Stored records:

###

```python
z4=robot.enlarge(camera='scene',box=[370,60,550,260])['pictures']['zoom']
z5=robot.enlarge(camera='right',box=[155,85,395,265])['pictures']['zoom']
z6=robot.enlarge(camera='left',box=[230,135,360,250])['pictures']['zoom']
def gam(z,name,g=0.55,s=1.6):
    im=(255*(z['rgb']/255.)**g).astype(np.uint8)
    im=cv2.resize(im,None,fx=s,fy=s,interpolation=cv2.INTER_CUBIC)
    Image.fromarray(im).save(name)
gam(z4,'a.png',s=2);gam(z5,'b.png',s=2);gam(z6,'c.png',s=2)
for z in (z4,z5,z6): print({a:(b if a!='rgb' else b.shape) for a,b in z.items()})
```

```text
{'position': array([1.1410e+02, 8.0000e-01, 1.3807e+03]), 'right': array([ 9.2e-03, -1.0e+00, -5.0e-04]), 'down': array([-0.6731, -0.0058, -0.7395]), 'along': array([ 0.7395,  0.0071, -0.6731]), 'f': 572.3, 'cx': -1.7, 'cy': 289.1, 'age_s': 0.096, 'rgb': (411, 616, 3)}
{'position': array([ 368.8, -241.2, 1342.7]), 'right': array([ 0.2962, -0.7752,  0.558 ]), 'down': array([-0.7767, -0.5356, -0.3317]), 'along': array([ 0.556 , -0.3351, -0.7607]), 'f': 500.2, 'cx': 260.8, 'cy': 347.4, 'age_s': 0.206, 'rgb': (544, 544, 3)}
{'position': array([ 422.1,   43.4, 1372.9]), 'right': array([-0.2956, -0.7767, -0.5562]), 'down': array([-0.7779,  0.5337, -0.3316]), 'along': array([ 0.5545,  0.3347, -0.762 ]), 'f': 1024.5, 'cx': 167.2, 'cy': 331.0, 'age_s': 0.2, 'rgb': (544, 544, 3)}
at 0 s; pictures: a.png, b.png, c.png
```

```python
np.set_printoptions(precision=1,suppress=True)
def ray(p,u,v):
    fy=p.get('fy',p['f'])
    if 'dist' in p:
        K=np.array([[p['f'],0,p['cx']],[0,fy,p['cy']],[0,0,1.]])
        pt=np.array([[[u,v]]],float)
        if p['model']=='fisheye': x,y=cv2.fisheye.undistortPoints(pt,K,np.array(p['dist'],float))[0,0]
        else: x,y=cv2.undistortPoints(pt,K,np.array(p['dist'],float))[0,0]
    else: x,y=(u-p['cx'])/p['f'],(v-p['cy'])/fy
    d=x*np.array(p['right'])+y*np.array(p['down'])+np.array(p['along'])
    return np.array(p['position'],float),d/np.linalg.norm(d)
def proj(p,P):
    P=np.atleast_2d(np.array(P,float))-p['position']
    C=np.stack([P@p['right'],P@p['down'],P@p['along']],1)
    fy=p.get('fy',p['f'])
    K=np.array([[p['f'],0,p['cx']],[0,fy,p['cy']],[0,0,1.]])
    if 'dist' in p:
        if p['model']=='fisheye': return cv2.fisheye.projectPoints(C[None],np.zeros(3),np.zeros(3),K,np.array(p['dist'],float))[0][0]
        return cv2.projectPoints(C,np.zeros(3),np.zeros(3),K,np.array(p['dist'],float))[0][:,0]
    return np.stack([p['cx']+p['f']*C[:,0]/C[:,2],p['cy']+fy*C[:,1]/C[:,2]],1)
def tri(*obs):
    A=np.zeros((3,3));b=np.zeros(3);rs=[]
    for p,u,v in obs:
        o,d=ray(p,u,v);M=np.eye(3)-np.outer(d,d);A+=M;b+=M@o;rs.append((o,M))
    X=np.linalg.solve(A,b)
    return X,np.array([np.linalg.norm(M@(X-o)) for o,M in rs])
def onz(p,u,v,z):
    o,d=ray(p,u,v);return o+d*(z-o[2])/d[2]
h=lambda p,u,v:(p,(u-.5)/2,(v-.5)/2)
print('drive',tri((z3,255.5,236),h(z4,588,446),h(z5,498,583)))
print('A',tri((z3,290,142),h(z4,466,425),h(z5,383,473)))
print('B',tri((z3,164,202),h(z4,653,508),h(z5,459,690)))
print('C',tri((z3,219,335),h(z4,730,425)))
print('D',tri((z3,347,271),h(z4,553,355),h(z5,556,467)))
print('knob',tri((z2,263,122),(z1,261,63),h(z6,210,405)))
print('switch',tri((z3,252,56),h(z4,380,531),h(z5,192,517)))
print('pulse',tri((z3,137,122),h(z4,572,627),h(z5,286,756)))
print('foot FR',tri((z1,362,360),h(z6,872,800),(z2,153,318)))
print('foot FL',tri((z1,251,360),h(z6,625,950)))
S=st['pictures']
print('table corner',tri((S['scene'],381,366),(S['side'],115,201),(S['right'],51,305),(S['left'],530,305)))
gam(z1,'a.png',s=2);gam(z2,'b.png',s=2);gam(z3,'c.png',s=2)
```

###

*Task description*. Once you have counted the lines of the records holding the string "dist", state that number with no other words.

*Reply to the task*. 6